Feb. 11th, 2005

luciazephyr: Book of the Still, the time traveler's lifeline (Default)
I want sympathy and I fuckin' want it now.

Monday night, I broke my glasses. Snapped the fucking bridge at the met, so no chance of repair.

Tuesday, wake up and panic. I'm blind! I can't see things farther than a foot away! *flails*
So we call me into school absent and go to eye people. We decide to try contacts as they as more reliable (this will be disproved later). So do the whole expensive exam, guilt over expensive exam, and whaddya know: I am not offically legally blind in most states. Oh fucking joy.
We order me glasses and contacts (glasses as a back-up). And I agree to take on trial contacts. They make me see almost perfectly but not quite. So I sit in a back room and am shown how to use contacts.
Takes me almost two hours to get the fuckers in. *anger* And we order the good ones and leave. And my left eyes twitches constantly. The lady there assures me this is normal for first time users and I feel like a heroin newbie.
The lense in my left eye pops out at lunch right after I finish my BLT and I'm pissed. I get it home and soak it in the fluid stuff and go blind for the rest of the day.
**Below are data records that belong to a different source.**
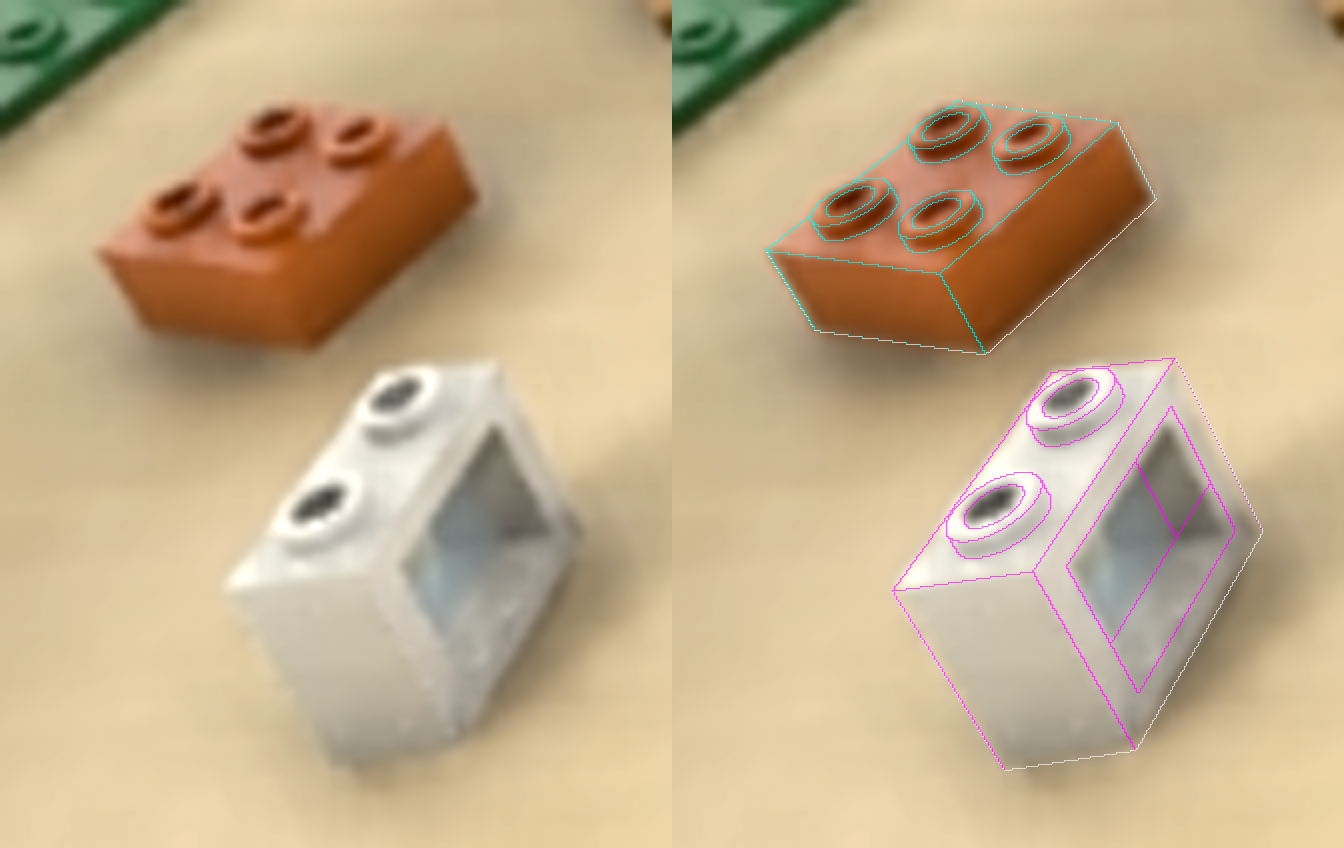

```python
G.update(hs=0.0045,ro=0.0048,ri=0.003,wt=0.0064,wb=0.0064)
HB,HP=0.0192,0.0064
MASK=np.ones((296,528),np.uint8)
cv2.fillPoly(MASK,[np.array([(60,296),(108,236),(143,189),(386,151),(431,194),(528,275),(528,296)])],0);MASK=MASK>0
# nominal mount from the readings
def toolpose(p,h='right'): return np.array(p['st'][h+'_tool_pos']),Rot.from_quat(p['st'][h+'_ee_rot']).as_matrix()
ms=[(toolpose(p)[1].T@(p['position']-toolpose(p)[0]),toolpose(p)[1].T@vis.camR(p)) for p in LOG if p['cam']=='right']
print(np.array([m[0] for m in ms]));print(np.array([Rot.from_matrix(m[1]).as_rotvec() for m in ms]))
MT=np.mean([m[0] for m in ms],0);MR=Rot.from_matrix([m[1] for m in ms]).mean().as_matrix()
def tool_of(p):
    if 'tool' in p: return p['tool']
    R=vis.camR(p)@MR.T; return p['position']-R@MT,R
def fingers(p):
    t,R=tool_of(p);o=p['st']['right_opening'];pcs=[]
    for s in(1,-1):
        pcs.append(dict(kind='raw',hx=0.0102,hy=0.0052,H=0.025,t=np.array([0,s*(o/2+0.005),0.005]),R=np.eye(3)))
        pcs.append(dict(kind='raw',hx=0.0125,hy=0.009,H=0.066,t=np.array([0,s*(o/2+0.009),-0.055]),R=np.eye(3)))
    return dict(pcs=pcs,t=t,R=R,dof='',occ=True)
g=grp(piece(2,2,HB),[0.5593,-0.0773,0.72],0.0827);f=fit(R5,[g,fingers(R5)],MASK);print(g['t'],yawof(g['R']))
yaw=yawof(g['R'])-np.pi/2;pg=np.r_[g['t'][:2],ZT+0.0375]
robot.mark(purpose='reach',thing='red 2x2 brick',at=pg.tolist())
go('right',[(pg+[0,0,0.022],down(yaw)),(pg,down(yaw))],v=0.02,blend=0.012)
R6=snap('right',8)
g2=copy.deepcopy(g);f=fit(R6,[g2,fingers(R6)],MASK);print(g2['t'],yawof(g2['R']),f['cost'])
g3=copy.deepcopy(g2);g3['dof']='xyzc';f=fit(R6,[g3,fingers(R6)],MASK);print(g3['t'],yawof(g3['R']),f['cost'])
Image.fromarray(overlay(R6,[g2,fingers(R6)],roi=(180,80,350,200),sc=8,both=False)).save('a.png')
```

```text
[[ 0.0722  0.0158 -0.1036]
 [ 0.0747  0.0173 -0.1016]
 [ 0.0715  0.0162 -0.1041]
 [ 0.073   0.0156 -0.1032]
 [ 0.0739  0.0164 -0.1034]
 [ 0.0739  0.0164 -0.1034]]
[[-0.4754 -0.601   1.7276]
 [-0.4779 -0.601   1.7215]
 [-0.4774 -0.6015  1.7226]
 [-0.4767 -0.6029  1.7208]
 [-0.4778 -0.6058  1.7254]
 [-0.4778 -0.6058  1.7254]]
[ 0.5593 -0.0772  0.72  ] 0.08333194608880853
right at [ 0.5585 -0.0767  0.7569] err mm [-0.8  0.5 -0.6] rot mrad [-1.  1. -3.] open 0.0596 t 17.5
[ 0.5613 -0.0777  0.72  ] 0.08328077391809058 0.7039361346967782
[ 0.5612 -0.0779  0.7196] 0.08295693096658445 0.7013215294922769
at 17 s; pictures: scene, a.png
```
Wednesday, I wake up early to do my eyes. I spend two and a half hours trying to do the damn contacts before realizing the one that gave me the trouble (left one, again) has a hole in it that was scratching my eye. Cue the murderous rage. I go to school blind and endure the day of explaining to everyone I see-- or, rather, can't see and bump into in my obliviousness of my surroundings-- I'm blind until my glasses come in. I have three assignments I can't do because I can't bloody read. Great.
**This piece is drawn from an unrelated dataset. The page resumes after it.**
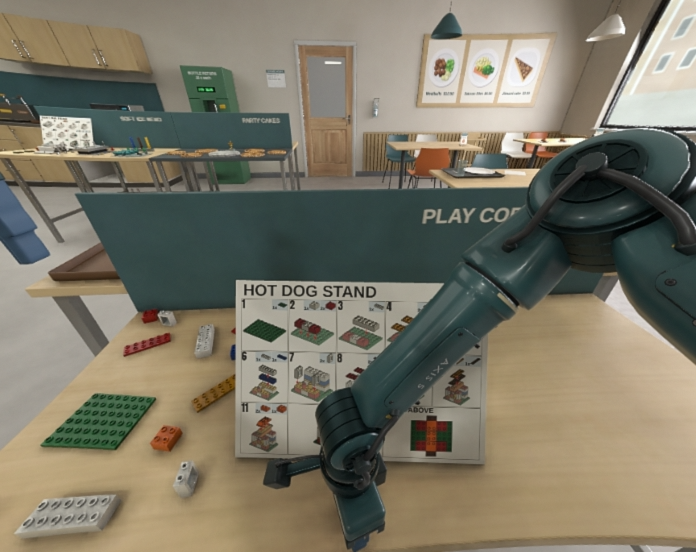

Thursday, I try going the day with only one contact. If possible, it makes things worse. I get a headache that could kill lesser men and get really bitchy. Hos, luv, if you read this, you are a god-send and make my ill days bareable.
When I get home, I'm bored outta my skull. I can't read, game, write, or watch TV. Grr.
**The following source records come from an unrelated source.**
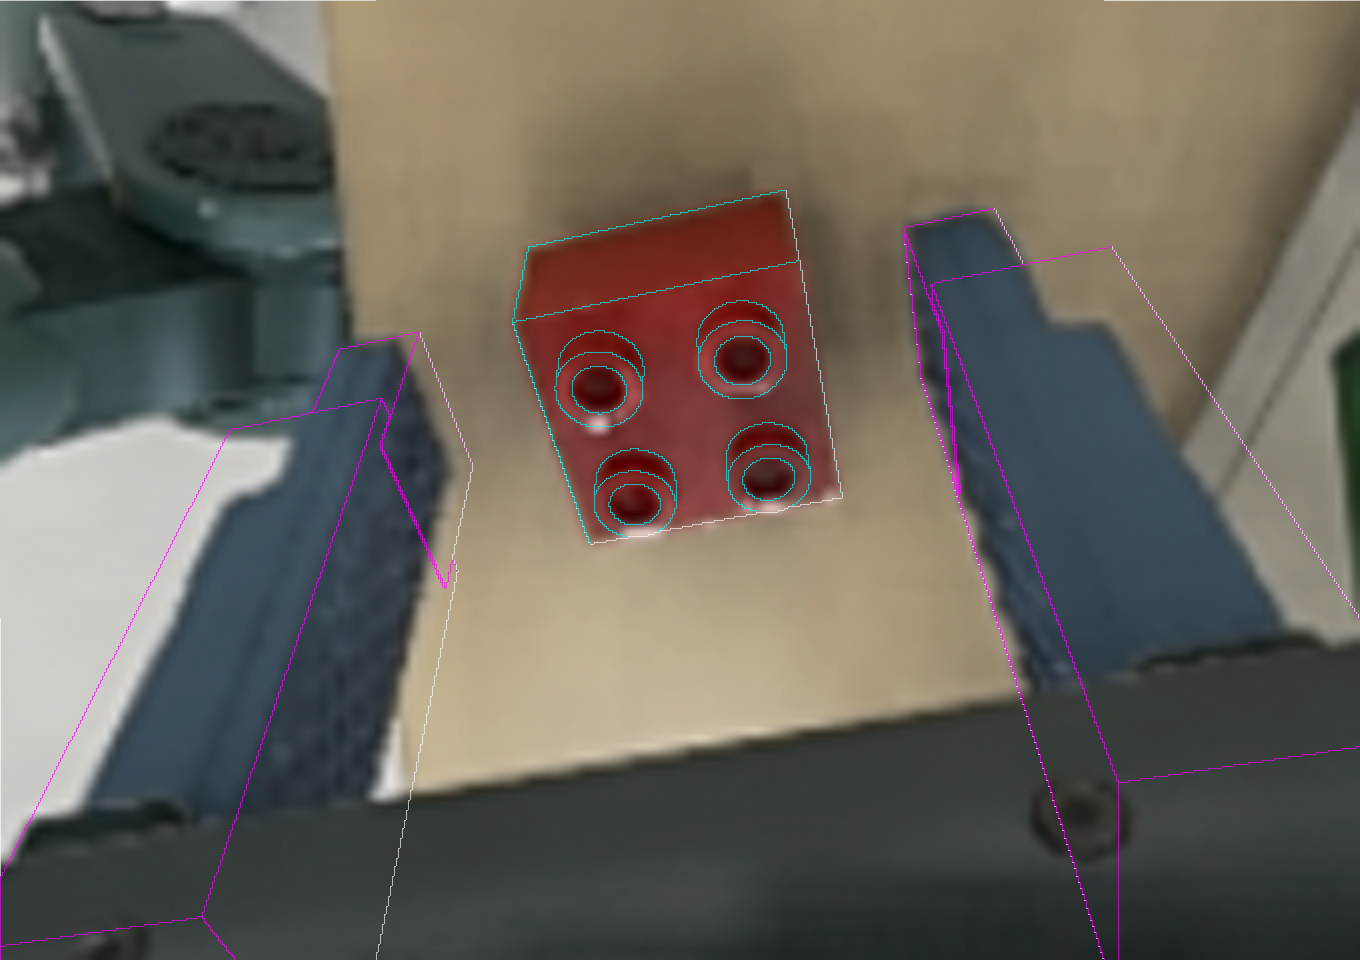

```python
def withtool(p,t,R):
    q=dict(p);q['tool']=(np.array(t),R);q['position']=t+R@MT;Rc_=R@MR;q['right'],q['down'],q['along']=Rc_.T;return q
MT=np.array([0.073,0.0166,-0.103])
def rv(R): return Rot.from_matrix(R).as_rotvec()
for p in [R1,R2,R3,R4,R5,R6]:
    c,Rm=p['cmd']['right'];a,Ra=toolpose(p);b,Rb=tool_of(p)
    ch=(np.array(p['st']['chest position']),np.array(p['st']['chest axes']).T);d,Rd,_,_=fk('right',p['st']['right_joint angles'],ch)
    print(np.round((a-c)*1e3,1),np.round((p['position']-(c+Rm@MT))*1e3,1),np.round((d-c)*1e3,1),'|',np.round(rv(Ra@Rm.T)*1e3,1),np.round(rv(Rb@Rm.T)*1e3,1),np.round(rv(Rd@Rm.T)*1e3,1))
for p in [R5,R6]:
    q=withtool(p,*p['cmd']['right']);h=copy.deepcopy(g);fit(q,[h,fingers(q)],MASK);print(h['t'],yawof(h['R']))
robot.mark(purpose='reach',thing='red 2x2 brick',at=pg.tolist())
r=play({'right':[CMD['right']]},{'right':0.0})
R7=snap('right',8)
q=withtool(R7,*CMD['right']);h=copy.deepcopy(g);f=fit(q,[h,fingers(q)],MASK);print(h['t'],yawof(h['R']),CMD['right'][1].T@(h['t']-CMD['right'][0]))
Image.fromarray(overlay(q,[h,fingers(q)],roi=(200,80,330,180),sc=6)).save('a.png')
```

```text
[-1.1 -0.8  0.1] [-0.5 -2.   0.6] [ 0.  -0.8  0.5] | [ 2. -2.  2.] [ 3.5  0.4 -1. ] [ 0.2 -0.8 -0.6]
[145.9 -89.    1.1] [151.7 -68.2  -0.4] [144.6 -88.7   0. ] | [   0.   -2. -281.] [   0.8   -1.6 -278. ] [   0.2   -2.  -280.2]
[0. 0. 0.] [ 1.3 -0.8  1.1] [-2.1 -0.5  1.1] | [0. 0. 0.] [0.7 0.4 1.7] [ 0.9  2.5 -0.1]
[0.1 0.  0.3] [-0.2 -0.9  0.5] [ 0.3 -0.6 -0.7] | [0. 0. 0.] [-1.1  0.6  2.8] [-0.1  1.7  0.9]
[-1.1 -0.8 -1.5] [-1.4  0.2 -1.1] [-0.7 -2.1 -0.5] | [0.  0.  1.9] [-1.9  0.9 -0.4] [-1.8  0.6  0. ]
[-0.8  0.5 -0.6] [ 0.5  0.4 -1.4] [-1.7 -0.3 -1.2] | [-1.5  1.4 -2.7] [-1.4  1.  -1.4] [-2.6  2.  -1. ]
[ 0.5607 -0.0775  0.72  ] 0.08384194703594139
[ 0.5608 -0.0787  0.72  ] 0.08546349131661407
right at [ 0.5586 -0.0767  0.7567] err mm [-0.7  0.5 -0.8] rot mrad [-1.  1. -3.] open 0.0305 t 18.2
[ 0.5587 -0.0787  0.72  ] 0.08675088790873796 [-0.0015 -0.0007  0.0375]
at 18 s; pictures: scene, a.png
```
Friday, the worse day. I still am blind and I'm on the verge of a break-down. Within twenty minutes, I've yelled at my Tech teacher and snapped at two other people with little provoction. I know that I can't handle class at the moment, so after the bell rings, I go straight to the counselor's office. She's nice but smiles funnily. She helps me calm down, talks sense into me, and loans my a stress ball.
I manage to make it though the next 6.5 hours and return the stress ball, which is almost deflated from my "un-stressing".

Over the week, I had twenty people pull the "how many fingers am I holding up" shite, ten bitch at me for bumping into them, and three teachers pull me aside for a 'talk'.